L'évolution de la répartition des vecteurs (principalement Aedes aegypti et Aedes albopictus) dans des pays qui n'avaient jamais été touchés par la dengue, les conséquences du phénomène El Niño en 2023 et du changement climatique entraînant une hausse des températures, de l'humidité et de fortes précipitations, entre autres, font partie les facteurs qui ont contribué au risque croissant de propagation de l'épidémie de dengue, indique également l'OMS.

Maurice figure parmi les 15 pays de la région africaine confrontés à une épidémie de la dengue. Les autres sont le Bénin, le Burkina Faso, le Cap-Vert, la Côte d'Ivoire, l'Éthiopie, le Ghana, la Guinée, le Mali, le Niger, le Nigeria, Sao Tomé-et-Principe, le Sénégal, le Tchad et le Togo. L'épidémie a commencé en 2023 dans la plupart des pays.

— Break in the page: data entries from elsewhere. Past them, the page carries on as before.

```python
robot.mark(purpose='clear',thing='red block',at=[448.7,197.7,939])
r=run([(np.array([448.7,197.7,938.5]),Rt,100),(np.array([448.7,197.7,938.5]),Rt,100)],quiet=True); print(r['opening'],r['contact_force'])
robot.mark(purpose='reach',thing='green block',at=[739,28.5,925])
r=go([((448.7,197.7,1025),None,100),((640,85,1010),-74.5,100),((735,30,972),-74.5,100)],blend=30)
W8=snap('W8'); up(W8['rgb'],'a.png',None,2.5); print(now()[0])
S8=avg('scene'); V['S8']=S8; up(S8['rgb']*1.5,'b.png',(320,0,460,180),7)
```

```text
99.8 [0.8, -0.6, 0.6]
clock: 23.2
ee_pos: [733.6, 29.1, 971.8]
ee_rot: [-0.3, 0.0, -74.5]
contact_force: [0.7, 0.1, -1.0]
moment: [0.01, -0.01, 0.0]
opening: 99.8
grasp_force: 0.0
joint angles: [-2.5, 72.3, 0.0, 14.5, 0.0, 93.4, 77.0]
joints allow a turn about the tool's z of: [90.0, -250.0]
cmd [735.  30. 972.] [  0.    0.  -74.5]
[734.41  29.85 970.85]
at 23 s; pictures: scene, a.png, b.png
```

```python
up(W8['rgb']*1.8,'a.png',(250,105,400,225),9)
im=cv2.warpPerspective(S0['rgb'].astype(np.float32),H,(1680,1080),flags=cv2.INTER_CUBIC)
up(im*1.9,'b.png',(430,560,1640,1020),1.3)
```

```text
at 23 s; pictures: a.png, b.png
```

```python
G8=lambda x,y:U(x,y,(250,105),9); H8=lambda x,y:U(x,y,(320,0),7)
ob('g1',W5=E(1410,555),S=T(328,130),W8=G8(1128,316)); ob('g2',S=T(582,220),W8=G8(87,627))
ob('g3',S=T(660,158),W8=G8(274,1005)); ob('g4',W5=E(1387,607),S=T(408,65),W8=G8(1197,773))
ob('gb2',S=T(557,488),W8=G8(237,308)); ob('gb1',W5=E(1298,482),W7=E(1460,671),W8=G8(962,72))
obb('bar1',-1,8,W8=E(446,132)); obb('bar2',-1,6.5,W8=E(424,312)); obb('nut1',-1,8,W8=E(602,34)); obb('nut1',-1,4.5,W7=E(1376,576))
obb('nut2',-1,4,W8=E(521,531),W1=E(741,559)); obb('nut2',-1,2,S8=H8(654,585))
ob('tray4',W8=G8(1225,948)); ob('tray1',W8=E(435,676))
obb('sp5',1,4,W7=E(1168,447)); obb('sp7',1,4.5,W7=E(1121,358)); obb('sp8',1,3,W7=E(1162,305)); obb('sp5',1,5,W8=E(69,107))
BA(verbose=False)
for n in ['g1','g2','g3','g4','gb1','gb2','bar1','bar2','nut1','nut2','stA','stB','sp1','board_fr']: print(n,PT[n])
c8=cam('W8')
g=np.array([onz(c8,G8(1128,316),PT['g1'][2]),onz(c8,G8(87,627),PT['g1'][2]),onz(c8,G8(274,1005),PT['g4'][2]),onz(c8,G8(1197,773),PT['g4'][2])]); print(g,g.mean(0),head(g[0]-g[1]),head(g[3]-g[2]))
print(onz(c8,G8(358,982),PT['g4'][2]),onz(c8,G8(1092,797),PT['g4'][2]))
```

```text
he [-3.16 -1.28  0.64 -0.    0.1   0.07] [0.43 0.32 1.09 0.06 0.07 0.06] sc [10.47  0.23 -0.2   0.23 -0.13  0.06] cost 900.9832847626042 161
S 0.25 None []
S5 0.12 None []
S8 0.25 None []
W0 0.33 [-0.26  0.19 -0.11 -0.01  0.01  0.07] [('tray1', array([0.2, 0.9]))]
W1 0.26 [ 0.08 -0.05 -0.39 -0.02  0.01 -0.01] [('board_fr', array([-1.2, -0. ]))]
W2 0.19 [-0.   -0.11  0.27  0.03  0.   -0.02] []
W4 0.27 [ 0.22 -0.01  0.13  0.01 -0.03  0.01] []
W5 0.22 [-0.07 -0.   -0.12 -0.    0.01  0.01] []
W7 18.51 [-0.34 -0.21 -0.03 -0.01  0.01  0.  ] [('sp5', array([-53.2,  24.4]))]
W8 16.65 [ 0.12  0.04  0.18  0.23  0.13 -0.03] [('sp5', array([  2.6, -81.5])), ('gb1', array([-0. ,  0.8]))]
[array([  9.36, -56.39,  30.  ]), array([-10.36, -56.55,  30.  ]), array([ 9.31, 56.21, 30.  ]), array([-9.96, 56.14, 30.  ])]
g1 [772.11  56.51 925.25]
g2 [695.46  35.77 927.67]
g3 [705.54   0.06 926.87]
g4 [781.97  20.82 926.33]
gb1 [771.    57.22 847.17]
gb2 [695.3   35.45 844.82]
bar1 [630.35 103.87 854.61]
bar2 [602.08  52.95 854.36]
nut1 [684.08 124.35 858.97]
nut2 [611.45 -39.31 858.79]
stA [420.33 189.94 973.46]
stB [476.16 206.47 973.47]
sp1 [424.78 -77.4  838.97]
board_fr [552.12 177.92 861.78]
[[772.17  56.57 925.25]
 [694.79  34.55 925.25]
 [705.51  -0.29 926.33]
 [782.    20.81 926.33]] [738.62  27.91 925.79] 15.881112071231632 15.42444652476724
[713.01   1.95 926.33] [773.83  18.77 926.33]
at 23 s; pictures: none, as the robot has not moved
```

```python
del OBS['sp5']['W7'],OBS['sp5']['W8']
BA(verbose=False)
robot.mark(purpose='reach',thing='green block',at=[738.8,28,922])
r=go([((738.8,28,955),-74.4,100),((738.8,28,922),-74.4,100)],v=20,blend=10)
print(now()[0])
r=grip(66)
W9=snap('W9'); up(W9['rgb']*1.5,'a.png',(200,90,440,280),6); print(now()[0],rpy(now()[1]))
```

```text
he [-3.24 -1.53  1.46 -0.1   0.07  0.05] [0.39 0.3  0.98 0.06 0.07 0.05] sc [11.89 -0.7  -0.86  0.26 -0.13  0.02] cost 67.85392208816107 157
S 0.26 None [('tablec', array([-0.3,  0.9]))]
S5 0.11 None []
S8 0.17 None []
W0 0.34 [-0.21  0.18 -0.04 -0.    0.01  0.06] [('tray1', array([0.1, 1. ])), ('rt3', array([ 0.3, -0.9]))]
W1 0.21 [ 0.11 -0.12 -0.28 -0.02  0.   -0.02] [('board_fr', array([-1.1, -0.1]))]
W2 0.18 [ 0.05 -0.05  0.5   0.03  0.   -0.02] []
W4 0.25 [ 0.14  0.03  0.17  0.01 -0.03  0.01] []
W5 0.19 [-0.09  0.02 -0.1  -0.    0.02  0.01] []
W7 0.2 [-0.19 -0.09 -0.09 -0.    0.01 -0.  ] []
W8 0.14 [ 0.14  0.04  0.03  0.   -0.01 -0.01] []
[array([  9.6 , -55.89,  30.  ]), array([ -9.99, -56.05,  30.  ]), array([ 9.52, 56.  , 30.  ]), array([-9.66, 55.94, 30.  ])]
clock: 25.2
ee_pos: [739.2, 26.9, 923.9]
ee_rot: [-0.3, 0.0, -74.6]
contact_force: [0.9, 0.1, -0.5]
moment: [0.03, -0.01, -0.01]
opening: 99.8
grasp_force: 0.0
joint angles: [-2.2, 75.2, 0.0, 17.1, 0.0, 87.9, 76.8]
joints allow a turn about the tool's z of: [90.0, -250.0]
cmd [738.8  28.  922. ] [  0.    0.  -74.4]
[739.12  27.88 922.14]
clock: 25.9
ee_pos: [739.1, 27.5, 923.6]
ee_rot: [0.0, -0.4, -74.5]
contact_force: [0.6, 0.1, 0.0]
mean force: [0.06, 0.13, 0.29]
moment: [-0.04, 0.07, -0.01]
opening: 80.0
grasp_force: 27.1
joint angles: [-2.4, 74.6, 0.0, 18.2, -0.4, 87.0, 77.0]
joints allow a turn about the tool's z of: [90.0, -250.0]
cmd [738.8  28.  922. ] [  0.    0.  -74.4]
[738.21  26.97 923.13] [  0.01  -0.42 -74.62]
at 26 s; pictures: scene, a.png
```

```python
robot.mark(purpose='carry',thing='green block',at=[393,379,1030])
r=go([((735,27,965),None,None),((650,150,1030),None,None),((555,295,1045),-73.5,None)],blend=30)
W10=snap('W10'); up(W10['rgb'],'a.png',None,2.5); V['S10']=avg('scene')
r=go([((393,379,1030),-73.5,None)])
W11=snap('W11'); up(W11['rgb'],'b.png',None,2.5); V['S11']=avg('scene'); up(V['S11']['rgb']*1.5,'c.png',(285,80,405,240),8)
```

Les principaux faits selon l'OMS

  • La dengue est une infection virale transmise à l'homme par la piqûre de moustiques infectés, qui sévit dans les régions tropicales et subtropicales du monde entier, avec une prédilection pour les zones urbaines et semi-urbaines.
  • Les principaux vecteurs qui transmettent la maladie sont les moustiques Aedes aegypti et, dans une moindre mesure, Aedes albopictus.
  • Il existe quatre sérotypes du virus de la dengue (DENV) : DENV1, DENV2, DENV3 et DENV4.
  • L'infection par un sérotype confère une immunité à long terme vis-à-vis de ce même sérotype. Elle est provisoire vis-à-vis des autres sérotypes.
  • Les infections secondaires par un sérotype différent exposent les personnes à un risque accru de dengue sévère.
  • Les cas de dengue sont le plus souvent asymptomatiques ou entraînent une maladie fébrile bénigne.
  • Certains patients développeront une dengue sévère, qui peut impliquer un choc, des hémorragies profuses ou une déficience grave des organes. Cette phase commence souvent après la disparition de la fièvre. Elle est précédée de signes avant-coureurs tels que des douleurs abdominales intenses, des vomissements persistants, des saignements des gencives, une fuite plasmatique, une léthargie ou une agitation et une hypertrophie du foie.
  • Il n'existe pas de traitement spécifique de la dengue, mais le diagnostic précoce des cas de dengue, l'identification des signes avant-coureurs d'une dengue sévère et une prise en charge clinique appropriée sont des éléments clés des soins permettant de prévenir la progression vers une forme sévère de la dengue et le décès.